改訂新版 世界大百科事典 「蓄熱器」の意味・わかりやすい解説
蓄熱器 (ちくねつき)
accumulator
regenerator
不用の熱を蓄えておいて必要なときに有効に用いるための装置。温度変化を伴う顕熱の形で蓄える場合と相変化を伴う潜熱の形で蓄える場合などがある。
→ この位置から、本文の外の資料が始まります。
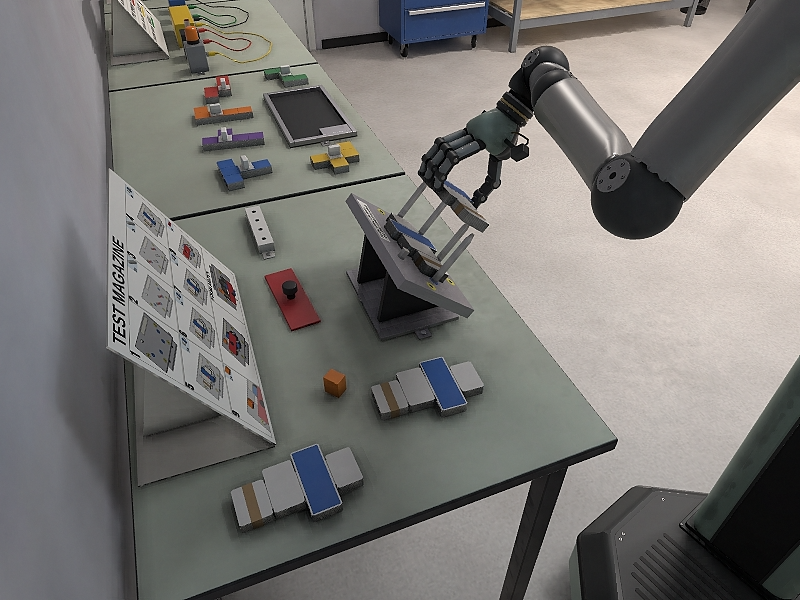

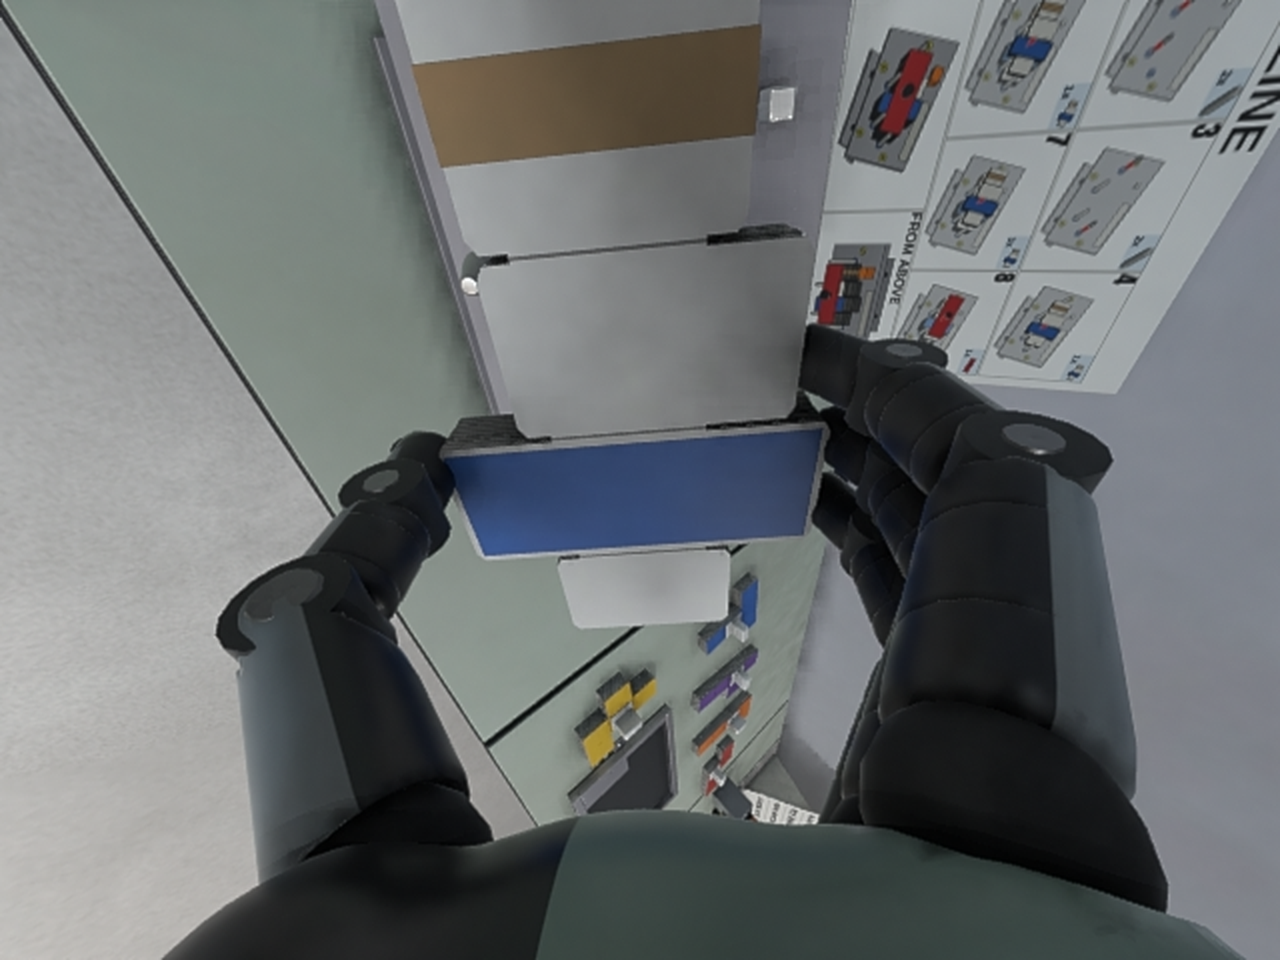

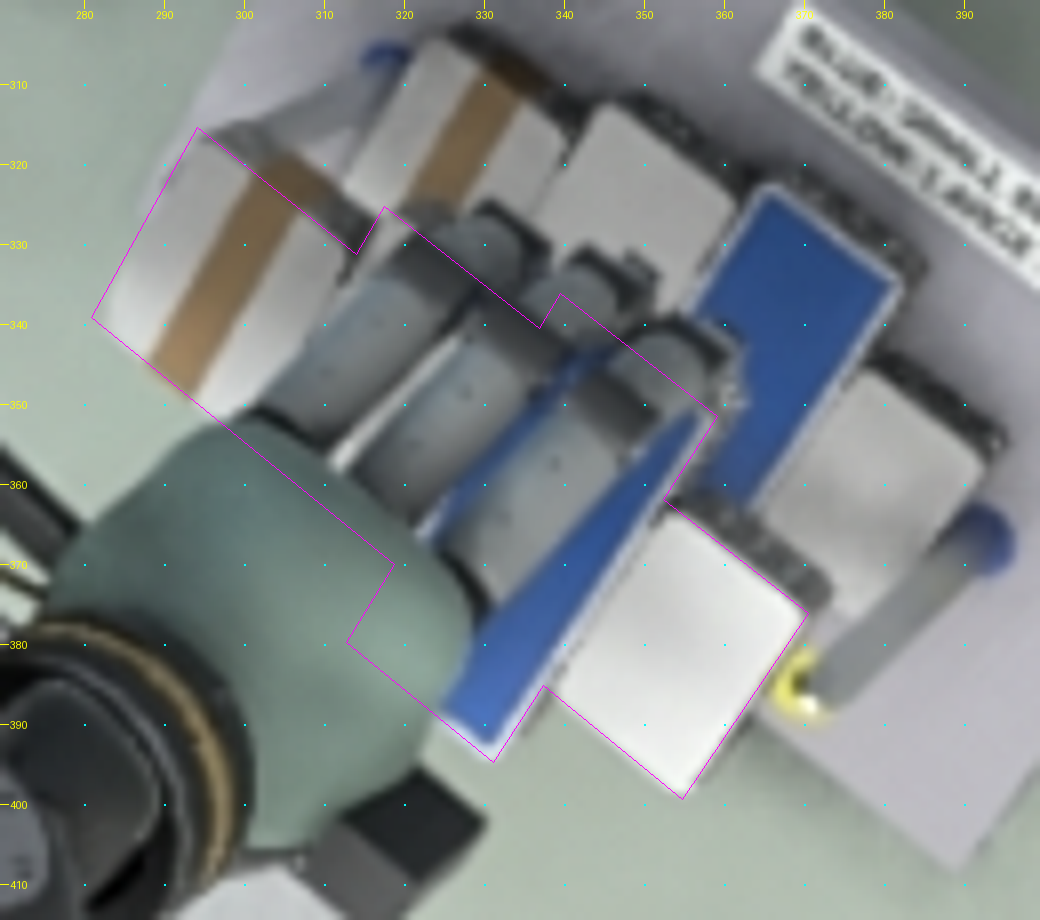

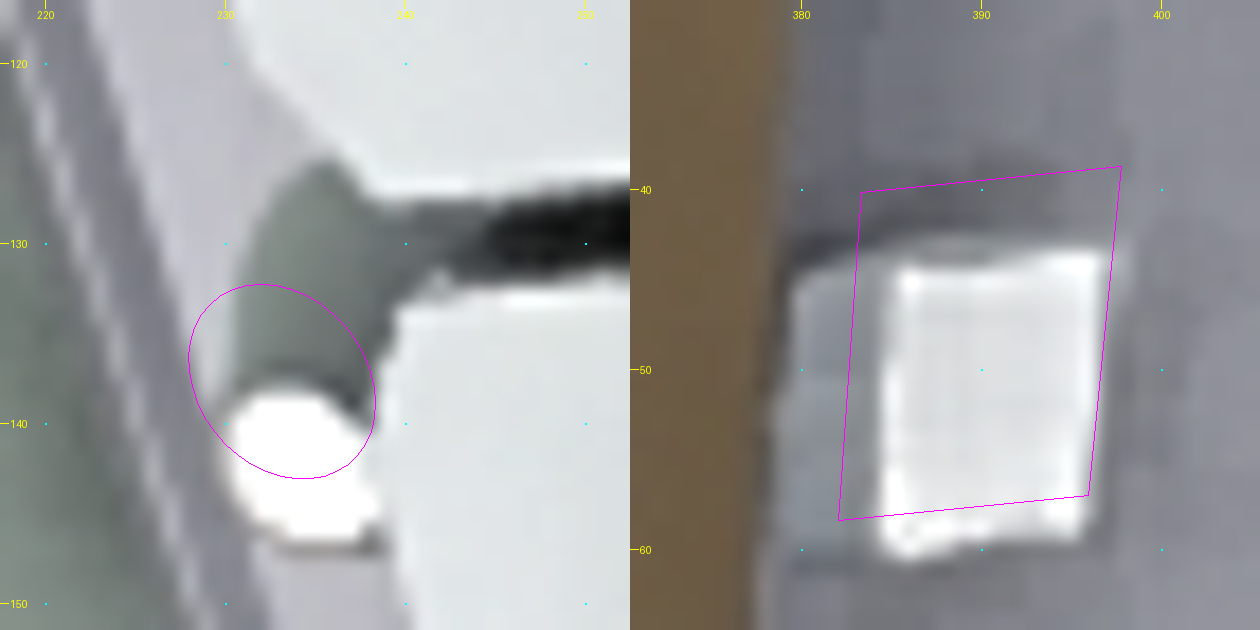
(1)蒸気アキュムレーターsteam accumulator 定常運転中にボイラーの負荷が下がると蒸気があまることになる。この余剰分の蒸気を大きな容器中の水に吹きこんで熱として蓄えておけば,必要なときに蒸気あるいは温水として利用することができる。このような装置を蒸気アキュムレーター,または単にアキュムレーターという。蓄熱を高圧の飽和水の形で行うものを変圧型といい,必要なときには減圧して飽和蒸気を発生させる。電力と蒸気を供給する自家発電システムにおいて,このような変圧型蒸気アキュムレーターを背圧タービンに並列に設けておけば,工場内の動力と作業用蒸気の負荷変動を吸収するのに効果的である。余分の蒸気をボイラーへの給水貯槽中に吹きこんで給水を予熱するのに利用するものを等圧型蒸気アキュムレーターという。ボイラー負荷が高まったときにこの予熱給水を用いるようにすれば,ボイラーの燃焼状態はそのままでも負荷変動に対応することができ,そのためボイラー容量はピーク負荷に比べて小さい容量で足りる利点も生まれる。蒸気アキュムレーターは負荷変動が大きい工場だけでなく,最近では病院やごみ焼却炉の廃熱ボイラー,あるいは地域冷暖房用のボイラーなどにも利用されるようになり,容量も数十m3から8000m3クラスのものまである。
(2)蓄熱槽heat storaging tank 建物の空気調和負荷は外気条件や時刻によって変化する。これに対応するには,ボイラー,冷凍機あるいは熱ポンプなどの出力をそれらに応じて変化させる場合のほかに,一定出力で運転して余剰分を温水または冷水の形で水槽に蓄えることも行われる。これを蓄熱槽あるいは蓄熱水槽という。蓄熱槽を用いれば負荷変動に応じて機器を制御して運転する必要がなくなり,効率のよい運転,ピーク負荷軽減による機器容量の縮小などが可能となる。時刻や天候によって変化する太陽熱を利用する系では,貯湯槽が蓄熱槽を兼ねる場合もある。蓄熱槽では水槽の容積全体が蓄熱に有効に寄与し,熱損失が少なく,水槽に入力されたときの温度に近い温水を取り出せることが望ましい。初期水温と蓄熱槽に入る水の温度の差を⊿T,水槽の体積をV,蓄熱量をHとすると,蓄熱効率はH/(V⊿T)で表される。
(3)その他 燃焼炉では,燃焼用空気を加熱するために,煉瓦積みなどで作った部屋を2ヵ所設け,一方に加熱高温流体(燃焼ガス)を通して熱を蓄え,その間にもう一方に被加熱流体を通して蓄熱分で加熱するという方式がとられる場合がある。これを交互に繰り返すわけであるが,この目的で作られた部屋を蓄熱室と呼ぶ。また,スターリングエンジンあるいは逆スターリングサイクル式の冷凍機では,等容変化の昇温過程と冷却過程どうしの熱交換が蓄熱器を介して行われる。この場合蓄熱器は再生器とも呼ばれる。このほか,空気が太陽熱などの集熱媒体であるときは,砕石に蓄熱することもある。一般に蓄熱に際しては熱交換速度,蓄熱材による腐食なども考慮する必要がある。